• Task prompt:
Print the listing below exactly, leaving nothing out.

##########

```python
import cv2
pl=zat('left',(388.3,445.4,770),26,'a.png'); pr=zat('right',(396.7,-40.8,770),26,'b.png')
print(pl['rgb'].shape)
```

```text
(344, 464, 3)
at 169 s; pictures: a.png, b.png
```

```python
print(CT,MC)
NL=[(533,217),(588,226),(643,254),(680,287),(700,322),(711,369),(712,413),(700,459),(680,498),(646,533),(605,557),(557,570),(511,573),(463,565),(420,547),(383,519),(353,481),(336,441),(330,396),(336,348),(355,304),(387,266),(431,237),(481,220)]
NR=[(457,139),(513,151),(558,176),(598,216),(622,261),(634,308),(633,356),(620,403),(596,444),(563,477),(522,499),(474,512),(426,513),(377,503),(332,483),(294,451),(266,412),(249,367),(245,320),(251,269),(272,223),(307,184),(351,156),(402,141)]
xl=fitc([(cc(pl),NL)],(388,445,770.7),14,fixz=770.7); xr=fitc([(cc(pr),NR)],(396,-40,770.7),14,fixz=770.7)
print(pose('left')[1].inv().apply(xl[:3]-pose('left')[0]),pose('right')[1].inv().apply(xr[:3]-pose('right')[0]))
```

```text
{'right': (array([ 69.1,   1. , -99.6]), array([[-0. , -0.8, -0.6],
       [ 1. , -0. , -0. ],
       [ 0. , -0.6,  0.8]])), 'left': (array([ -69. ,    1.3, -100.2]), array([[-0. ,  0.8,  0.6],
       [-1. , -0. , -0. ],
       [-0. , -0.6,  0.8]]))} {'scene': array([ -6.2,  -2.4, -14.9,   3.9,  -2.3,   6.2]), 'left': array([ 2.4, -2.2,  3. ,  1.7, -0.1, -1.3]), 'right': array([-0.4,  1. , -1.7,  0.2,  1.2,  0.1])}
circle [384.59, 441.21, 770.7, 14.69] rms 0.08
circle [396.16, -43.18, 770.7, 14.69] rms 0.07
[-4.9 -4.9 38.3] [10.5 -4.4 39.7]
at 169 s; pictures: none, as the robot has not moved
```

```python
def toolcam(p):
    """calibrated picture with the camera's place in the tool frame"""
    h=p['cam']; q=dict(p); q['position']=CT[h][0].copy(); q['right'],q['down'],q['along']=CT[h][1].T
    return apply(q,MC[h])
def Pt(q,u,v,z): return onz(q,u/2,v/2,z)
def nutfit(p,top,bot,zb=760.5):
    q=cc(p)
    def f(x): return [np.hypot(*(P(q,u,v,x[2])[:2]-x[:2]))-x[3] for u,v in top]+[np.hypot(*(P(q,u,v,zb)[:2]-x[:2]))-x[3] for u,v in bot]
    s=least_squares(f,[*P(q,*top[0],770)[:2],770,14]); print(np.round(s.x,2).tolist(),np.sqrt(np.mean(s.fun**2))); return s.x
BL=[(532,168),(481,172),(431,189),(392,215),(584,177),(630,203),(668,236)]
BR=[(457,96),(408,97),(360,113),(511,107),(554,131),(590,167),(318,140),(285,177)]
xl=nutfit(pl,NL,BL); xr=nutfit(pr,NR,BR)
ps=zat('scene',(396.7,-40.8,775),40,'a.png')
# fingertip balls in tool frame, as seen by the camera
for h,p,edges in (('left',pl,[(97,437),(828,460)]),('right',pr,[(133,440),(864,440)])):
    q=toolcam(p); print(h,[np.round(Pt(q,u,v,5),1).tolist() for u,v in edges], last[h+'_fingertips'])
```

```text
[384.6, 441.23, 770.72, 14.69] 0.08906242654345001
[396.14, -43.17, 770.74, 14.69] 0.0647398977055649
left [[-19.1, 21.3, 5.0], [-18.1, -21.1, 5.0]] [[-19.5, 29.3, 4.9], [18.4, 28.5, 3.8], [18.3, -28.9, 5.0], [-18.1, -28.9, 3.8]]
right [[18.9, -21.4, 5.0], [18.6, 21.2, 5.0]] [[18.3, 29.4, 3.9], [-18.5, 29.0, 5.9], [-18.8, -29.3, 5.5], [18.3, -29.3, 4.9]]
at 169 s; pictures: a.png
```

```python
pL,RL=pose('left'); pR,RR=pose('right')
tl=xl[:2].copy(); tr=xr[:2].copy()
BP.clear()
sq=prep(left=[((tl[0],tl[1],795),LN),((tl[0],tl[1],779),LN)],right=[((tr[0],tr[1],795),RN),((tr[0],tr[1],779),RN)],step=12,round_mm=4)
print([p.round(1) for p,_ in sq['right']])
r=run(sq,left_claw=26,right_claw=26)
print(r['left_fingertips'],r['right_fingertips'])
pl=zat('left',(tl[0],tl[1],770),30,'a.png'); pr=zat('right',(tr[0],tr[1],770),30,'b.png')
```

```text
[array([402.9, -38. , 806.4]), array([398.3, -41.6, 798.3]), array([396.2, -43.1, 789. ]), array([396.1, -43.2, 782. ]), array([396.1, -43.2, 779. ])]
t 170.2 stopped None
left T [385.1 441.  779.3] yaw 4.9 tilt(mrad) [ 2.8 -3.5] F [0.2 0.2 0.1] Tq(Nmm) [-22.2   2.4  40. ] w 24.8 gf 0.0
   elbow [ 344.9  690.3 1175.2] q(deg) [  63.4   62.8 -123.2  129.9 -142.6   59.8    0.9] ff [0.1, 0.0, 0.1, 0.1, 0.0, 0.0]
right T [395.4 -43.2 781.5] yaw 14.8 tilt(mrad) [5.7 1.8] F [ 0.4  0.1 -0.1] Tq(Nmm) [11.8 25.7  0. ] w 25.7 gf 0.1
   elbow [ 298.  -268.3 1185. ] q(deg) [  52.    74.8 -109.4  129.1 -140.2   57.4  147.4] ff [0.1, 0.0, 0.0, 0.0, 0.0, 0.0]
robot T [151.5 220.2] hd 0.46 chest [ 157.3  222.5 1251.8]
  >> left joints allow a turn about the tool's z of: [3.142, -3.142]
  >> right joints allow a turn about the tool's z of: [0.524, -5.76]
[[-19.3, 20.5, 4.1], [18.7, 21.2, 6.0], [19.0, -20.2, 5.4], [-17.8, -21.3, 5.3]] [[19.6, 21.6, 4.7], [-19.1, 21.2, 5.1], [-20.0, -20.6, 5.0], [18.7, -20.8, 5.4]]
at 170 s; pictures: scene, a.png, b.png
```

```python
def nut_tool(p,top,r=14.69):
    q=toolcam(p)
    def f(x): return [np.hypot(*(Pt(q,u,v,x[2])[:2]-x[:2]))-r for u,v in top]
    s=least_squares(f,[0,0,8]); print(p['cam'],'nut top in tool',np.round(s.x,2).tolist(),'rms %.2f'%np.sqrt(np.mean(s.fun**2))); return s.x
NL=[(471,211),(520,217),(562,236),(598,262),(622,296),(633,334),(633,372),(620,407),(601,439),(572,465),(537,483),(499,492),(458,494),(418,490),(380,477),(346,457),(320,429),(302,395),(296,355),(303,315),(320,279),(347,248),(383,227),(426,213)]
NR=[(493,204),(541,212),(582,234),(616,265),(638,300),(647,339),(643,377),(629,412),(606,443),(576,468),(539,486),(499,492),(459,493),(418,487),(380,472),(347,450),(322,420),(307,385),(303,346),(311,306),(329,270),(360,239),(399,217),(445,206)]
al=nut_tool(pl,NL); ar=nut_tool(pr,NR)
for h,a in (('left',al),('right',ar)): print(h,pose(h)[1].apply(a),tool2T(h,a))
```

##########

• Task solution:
```python
import cv2
pl=zat('left',(388.3,445.4,770),26,'a.png'); pr=zat('right',(396.7,-40.8,770),26,'b.png')
print(pl['rgb'].shape)
```

```text
(344, 464, 3)
at 169 s; pictures: a.png, b.png
```

```python
print(CT,MC)
NL=[(533,217),(588,226),(643,254),(680,287),(700,322),(711,369),(712,413),(700,459),(680,498),(646,533),(605,557),(557,570),(511,573),(463,565),(420,547),(383,519),(353,481),(336,441),(330,396),(336,348),(355,304),(387,266),(431,237),(481,220)]
NR=[(457,139),(513,151),(558,176),(598,216),(622,261),(634,308),(633,356),(620,403),(596,444),(563,477),(522,499),(474,512),(426,513),(377,503),(332,483),(294,451),(266,412),(249,367),(245,320),(251,269),(272,223),(307,184),(351,156),(402,141)]
xl=fitc([(cc(pl),NL)],(388,445,770.7),14,fixz=770.7); xr=fitc([(cc(pr),NR)],(396,-40,770.7),14,fixz=770.7)
print(pose('left')[1].inv().apply(xl[:3]-pose('left')[0]),pose('right')[1].inv().apply(xr[:3]-pose('right')[0]))
```

```text
{'right': (array([ 69.1,   1. , -99.6]), array([[-0. , -0.8, -0.6],
       [ 1. , -0. , -0. ],
       [ 0. , -0.6,  0.8]])), 'left': (array([ -69. ,    1.3, -100.2]), array([[-0. ,  0.8,  0.6],
       [-1. , -0. , -0. ],
       [-0. , -0.6,  0.8]]))} {'scene': array([ -6.2,  -2.4, -14.9,   3.9,  -2.3,   6.2]), 'left': array([ 2.4, -2.2,  3. ,  1.7, -0.1, -1.3]), 'right': array([-0.4,  1. , -1.7,  0.2,  1.2,  0.1])}
circle [384.59, 441.21, 770.7, 14.69] rms 0.08
circle [396.16, -43.18, 770.7, 14.69] rms 0.07
[-4.9 -4.9 38.3] [10.5 -4.4 39.7]
at 169 s; pictures: none, as the robot has not moved
```

```python
def toolcam(p):
    """calibrated picture with the camera's place in the tool frame"""
    h=p['cam']; q=dict(p); q['position']=CT[h][0].copy(); q['right'],q['down'],q['along']=CT[h][1].T
    return apply(q,MC[h])
def Pt(q,u,v,z): return onz(q,u/2,v/2,z)
def nutfit(p,top,bot,zb=760.5):
    q=cc(p)
    def f(x): return [np.hypot(*(P(q,u,v,x[2])[:2]-x[:2]))-x[3] for u,v in top]+[np.hypot(*(P(q,u,v,zb)[:2]-x[:2]))-x[3] for u,v in bot]
    s=least_squares(f,[*P(q,*top[0],770)[:2],770,14]); print(np.round(s.x,2).tolist(),np.sqrt(np.mean(s.fun**2))); return s.x
BL=[(532,168),(481,172),(431,189),(392,215),(584,177),(630,203),(668,236)]
BR=[(457,96),(408,97),(360,113),(511,107),(554,131),(590,167),(318,140),(285,177)]
xl=nutfit(pl,NL,BL); xr=nutfit(pr,NR,BR)
ps=zat('scene',(396.7,-40.8,775),40,'a.png')
# fingertip balls in tool frame, as seen by the camera
for h,p,edges in (('left',pl,[(97,437),(828,460)]),('right',pr,[(133,440),(864,440)])):
    q=toolcam(p); print(h,[np.round(Pt(q,u,v,5),1).tolist() for u,v in edges], last[h+'_fingertips'])
```

```text
[384.6, 441.23, 770.72, 14.69] 0.08906242654345001
[396.14, -43.17, 770.74, 14.69] 0.0647398977055649
left [[-19.1, 21.3, 5.0], [-18.1, -21.1, 5.0]] [[-19.5, 29.3, 4.9], [18.4, 28.5, 3.8], [18.3, -28.9, 5.0], [-18.1, -28.9, 3.8]]
right [[18.9, -21.4, 5.0], [18.6, 21.2, 5.0]] [[18.3, 29.4, 3.9], [-18.5, 29.0, 5.9], [-18.8, -29.3, 5.5], [18.3, -29.3, 4.9]]
at 169 s; pictures: a.png
```

```python
pL,RL=pose('left'); pR,RR=pose('right')
tl=xl[:2].copy(); tr=xr[:2].copy()
BP.clear()
sq=prep(left=[((tl[0],tl[1],795),LN),((tl[0],tl[1],779),LN)],right=[((tr[0],tr[1],795),RN),((tr[0],tr[1],779),RN)],step=12,round_mm=4)
print([p.round(1) for p,_ in sq['right']])
r=run(sq,left_claw=26,right_claw=26)
print(r['left_fingertips'],r['right_fingertips'])
pl=zat('left',(tl[0],tl[1],770),30,'a.png'); pr=zat('right',(tr[0],tr[1],770),30,'b.png')
```

```text
[array([402.9, -38. , 806.4]), array([398.3, -41.6, 798.3]), array([396.2, -43.1, 789. ]), array([396.1, -43.2, 782. ]), array([396.1, -43.2, 779. ])]
t 170.2 stopped None
left T [385.1 441.  779.3] yaw 4.9 tilt(mrad) [ 2.8 -3.5] F [0.2 0.2 0.1] Tq(Nmm) [-22.2   2.4  40. ] w 24.8 gf 0.0
   elbow [ 344.9  690.3 1175.2] q(deg) [  63.4   62.8 -123.2  129.9 -142.6   59.8    0.9] ff [0.1, 0.0, 0.1, 0.1, 0.0, 0.0]
right T [395.4 -43.2 781.5] yaw 14.8 tilt(mrad) [5.7 1.8] F [ 0.4  0.1 -0.1] Tq(Nmm) [11.8 25.7  0. ] w 25.7 gf 0.1
   elbow [ 298.  -268.3 1185. ] q(deg) [  52.    74.8 -109.4  129.1 -140.2   57.4  147.4] ff [0.1, 0.0, 0.0, 0.0, 0.0, 0.0]
robot T [151.5 220.2] hd 0.46 chest [ 157.3  222.5 1251.8]
  >> left joints allow a turn about the tool's z of: [3.142, -3.142]
  >> right joints allow a turn about the tool's z of: [0.524, -5.76]
[[-19.3, 20.5, 4.1], [18.7, 21.2, 6.0], [19.0, -20.2, 5.4], [-17.8, -21.3, 5.3]] [[19.6, 21.6, 4.7], [-19.1, 21.2, 5.1], [-20.0, -20.6, 5.0], [18.7, -20.8, 5.4]]
at 170 s; pictures: scene, a.png, b.png
```

```python
def nut_tool(p,top,r=14.69):
    q=toolcam(p)
    def f(x): return [np.hypot(*(Pt(q,u,v,x[2])[:2]-x[:2]))-r for u,v in top]
    s=least_squares(f,[0,0,8]); print(p['cam'],'nut top in tool',np.round(s.x,2).tolist(),'rms %.2f'%np.sqrt(np.mean(s.fun**2))); return s.x
NL=[(471,211),(520,217),(562,236),(598,262),(622,296),(633,334),(633,372),(620,407),(601,439),(572,465),(537,483),(499,492),(458,494),(418,490),(380,477),(346,457),(320,429),(302,395),(296,355),(303,315),(320,279),(347,248),(383,227),(426,213)]
NR=[(493,204),(541,212),(582,234),(616,265),(638,300),(647,339),(643,377),(629,412),(606,443),(576,468),(539,486),(499,492),(459,493),(418,487),(380,472),(347,450),(322,420),(307,385),(303,346),(311,306),(329,270),(360,239),(399,217),(445,206)]
al=nut_tool(pl,NL); ar=nut_tool(pr,NR)
for h,a in (('left',al),('right',ar)): print(h,pose(h)[1].apply(a),tool2T(h,a))
```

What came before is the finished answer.